Les pharmaciens-inspecteurs contrôlent tous les types d’établissements pharmaceutiques. Ils peuvent visiter les locaux de façon inopinée et avoir accès aux documents et produits de toute nature qui s’y trouvent, en application des articles L.1421-1 à L.1421-3 du code de la santé publique. La visite peut s’effectuer entre 8 heures et 20 heures.
Si le responsable présent s’oppose à la visite, celle-ci doit être autorisée par le juge des libertés et de la détention. Lorsque la visite a pour but de constater d’éventuelles infractions pénales, le procureur de la République en est préalablement informé (article L.5411-2 du code de la santé publique). Tel n’est pas le cas, par exemple, d’une inspection d’officine réalisée dans le cadre d’un programme régional d’enquêtes thématiques inopinées (CE, 21 juillet 2025, n° 496297).
Le pharmacien doit par ailleurs veiller à ne pas compromettre le fonctionnement des institutions et des régimes de protection sociale de manière à préserver le bon fonctionnement du système de santé et la confiance accordée à la profession.

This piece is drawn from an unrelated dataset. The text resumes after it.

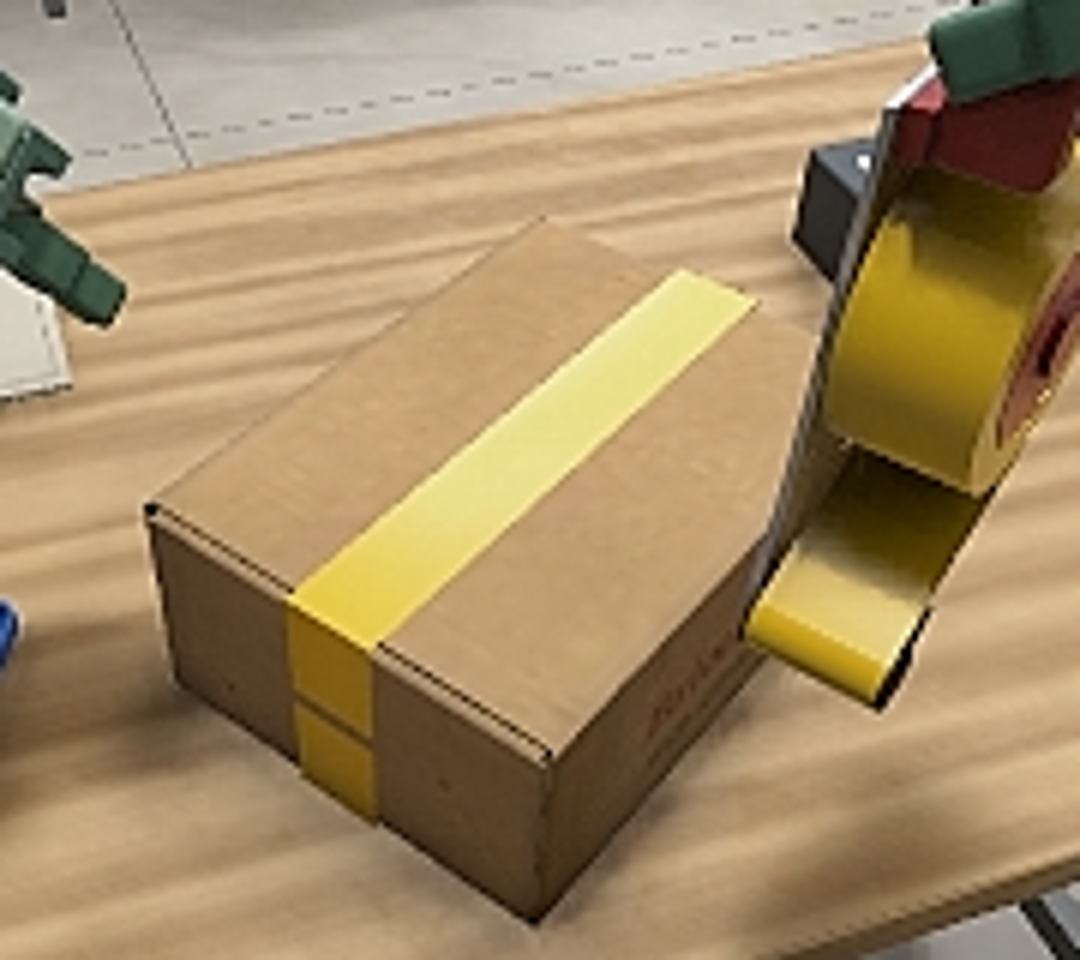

CDPI du CCB, 13 juin 2019, n° AD/05105-1/CC : Le pharmacien responsable d’une entreprise de médicaments qui minimise auprès de l’Agence nationale de sécurité du médicament et des produits de santé l’importance et la gravité d’incidents répétés dans son entreprise méconnaît ses obligations de coopération et de maintien de relations confiantes avec les autorités de santé.
CDCN, 9 juillet 2021, n° AD/05582-2/CN : Le pharmacien titulaire d’officine qui s’oppose à l’accès par les pharmaciens inspecteurs à son officine et conteste les modalités de contrôle de l’agence régionale de santé commet un manquement à son obligation de coopération avec les autorités administratives.
CDCN, 19 novembre 2025, n° AD/07595-2/CN : Le pharmacien titulaire d’officine procédant à des délivrances et à des facturations irrégulières porte atteinte au bon fonctionnement des institutions et régimes de protection sociale, sans que soient de nature à l’exonérer de sa responsabilité les circonstances tenant au remboursement de la somme indue à l’assurance maladie et à l’absence de caractère frauduleux des faits reprochés.